I will be forty one years of age in August, and I will say it out loud and proud. My mother has never been ashamed of her age or her grey hair which she has never colored. Yet I will draw the line at the hair. I will not let my hair go grey, but I am a dirty "blonde" and the highlights tend to cover what has begun springing up anyway. So I have no real problem with aging, except for one little tensy thing. When the heck is my face going to stop breaking out???
This is not a pretty topic and I stopped using the word zit back in my twenties, a long time ago because I thought it was an ugly word. I began referring to them as blemishes or spots which to me sounds less ugly but the reality is still not a pretty one. And anyone who is my age and still has this problem knows what I'm talking about. You get older, way past the teenage years and one thinks, it is supposed to stop happening but the dermatologist will tell you the truth, acne is not just for teenagers.
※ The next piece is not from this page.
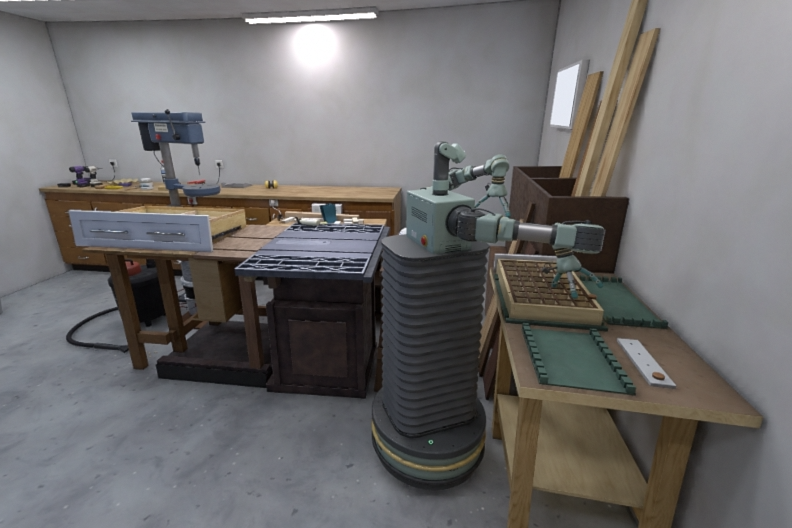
I know when I have a breakout, it seems to be cycle related. And these days, I happen to be having some form of PMS while this breakout occurs. It is a lethal combination if there ever was one. Sometimes, I am late leaving the house because I don't want to deal with putting makeup on my face and trying to cover up those "spots." I do know they are hormonally related, because when I was pregnant and for the year afterwards while I was breastfeeding and had no periods, I had not one breakout. I didn't realize how freaking good I had it. No periods, no breakouts, no mood swings (the around the clock breastfeeding every 2-3 hours for 6 months, oh yeah that was also easy!!!) So therefore, I must deduce that this will stop when I'm in menopause? Everything will dry up then? I guess, then for me, that is something I will look forward to about the big M. one has to dream!!
Or I could get pregnant again (because it was so easy the first time!) and breastfeed until I'm in menopause. Vasectomies can be reversed right???